The line through Wiltshire and Somerset was completed in stages, after the Wilts, Somerset and Weymouth Railway (WS&WR) was authorised by Parliament in 1845. The first section to be opened, in 1848, ran from Thingley junction to the west of Chippenham on the Great Western Railway, via Melksham and Trowbridge to Westbury. The WS&WR company was unable to fund further construction, and in 1849 the directors decided to sell their line to the GWR.

The GWR's branch to Salisbury from Westbury was completed through the Wylye valley in 1856, with the first section, as far as Warminster, having been opened in 1851.

The route from a junction near Staverton, north of Trowbridge, to Bradford-on-Avon had been constructed in 1848 but the rails were not laid. This branch, via Bradford then along the Avon valley to join the GWR main line at Bathampton, was completed in 1857.

=== Across Salisbury ===
Further work was required at Salisbury to complete the Bristol-Southampton route, as the GWR station was in the west of the city at Fisherton, about 1 mi away from the earlier LSWR station at Milford on the southeast side. In 1857 the LSWR's West of England line (London-Exeter via Basingstoke and Andover) arrived in northeast Salisbury, at first using the Midford station. In 1859 the LSWR opened a new station at Fisherton, immediately south of the GWR station, to serve two lines: the Andover line, which had been extended across the city, and the new Salisbury and Yeovil Railway towards Exeter. The Milford station was then closed to passengers.

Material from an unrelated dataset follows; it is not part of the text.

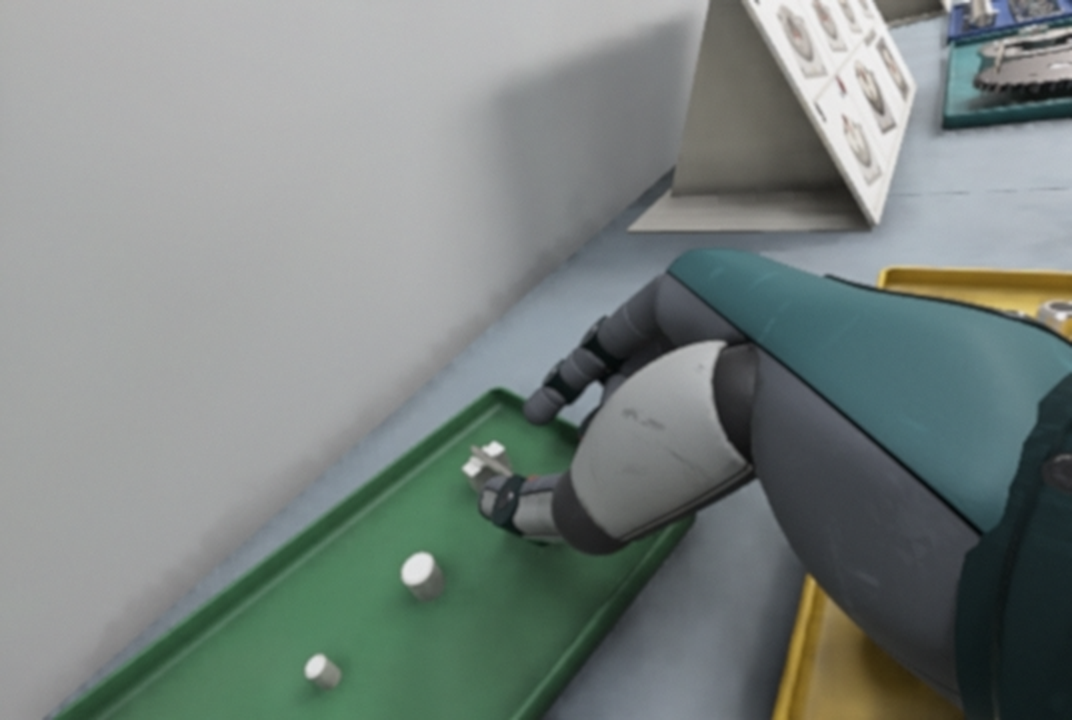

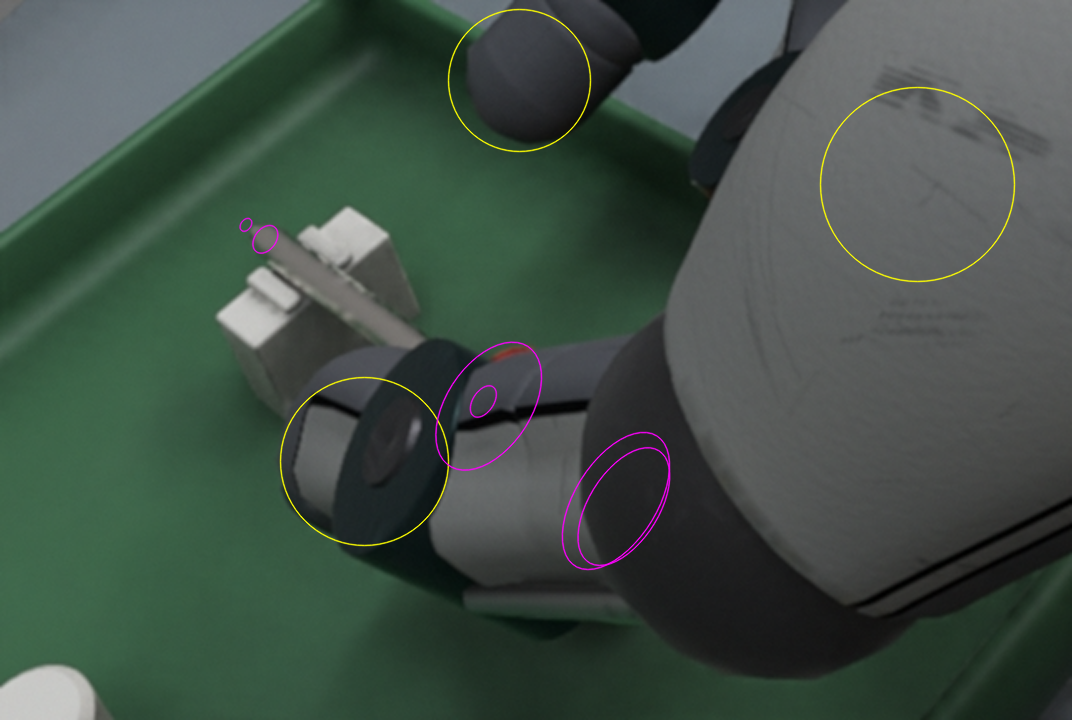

A transit shed was opened between the two Fisherton stations in 1860, to allow goods to be transferred between the GWR's broad gauge wagons and the LSWR's standard gauge. Following the conversion of the GWR to standard gauge in 1874, a connecting siding was built in 1878 to allow shunting of wagons. A direct route for passengers came into use with the inauguration of a Cardiff to Portsmouth service in 1896.

=== 20th century ===
At Salisbury, the LSWR station (which had been expanded in 1878) was further expanded and remodelled, with a large extension to the station building completed in 1902. The GWR station continued to be used by branch services until it was closed to passengers in 1932; it was used as a goods depot until 1991 and is now part of Salisbury Traincare Depot. Milford continued as a major goods depot until 1967.

Westbury station was rebuilt in 1899 to cater for the Stert and Westbury Railway, opened 1900, which now forms part of the Reading–Taunton line.

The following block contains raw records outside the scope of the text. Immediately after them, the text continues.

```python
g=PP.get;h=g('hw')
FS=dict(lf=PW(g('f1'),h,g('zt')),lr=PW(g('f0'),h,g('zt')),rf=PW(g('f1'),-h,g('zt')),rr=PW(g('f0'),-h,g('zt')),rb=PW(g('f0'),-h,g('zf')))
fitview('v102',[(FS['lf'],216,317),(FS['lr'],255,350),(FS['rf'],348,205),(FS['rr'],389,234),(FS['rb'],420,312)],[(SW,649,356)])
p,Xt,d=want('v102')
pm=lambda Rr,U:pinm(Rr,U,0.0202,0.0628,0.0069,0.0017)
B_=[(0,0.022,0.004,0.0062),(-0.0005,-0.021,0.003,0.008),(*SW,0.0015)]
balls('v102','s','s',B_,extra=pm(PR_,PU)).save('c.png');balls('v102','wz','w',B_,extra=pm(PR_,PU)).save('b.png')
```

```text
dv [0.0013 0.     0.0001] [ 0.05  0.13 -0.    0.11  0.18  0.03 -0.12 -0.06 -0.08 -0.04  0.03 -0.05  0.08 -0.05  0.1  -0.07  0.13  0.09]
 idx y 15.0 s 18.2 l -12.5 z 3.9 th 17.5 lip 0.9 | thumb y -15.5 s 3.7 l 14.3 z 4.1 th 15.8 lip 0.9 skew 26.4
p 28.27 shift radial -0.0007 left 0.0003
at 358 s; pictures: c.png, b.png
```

On the Chippenham branch, the halts at Beanacre and Broughton Gifford closed in 1955. The smaller stations on the Salisbury branch – Heytesbury, Codford, Wylye and Wilton North – closed to passengers in the same year, although in most cases goods service continued into the 1960s. In Hampshire, Nursling station closed in 1957.

Bathampton and Limpley Stoke stations closed in 1966. The same year saw closure of the remaining local stations on the Chippenham branch: Lacock Halt, , Holt (along with the entire Devizes branch) and Staverton Halt. The section of line between Thingley Jn and Bradford Junction continued to be used by freight trains and occasional passenger trains, such as during engineering works or summer excursions. A regular passenger service was reinstated in 1985 with the reopening of Melksham station.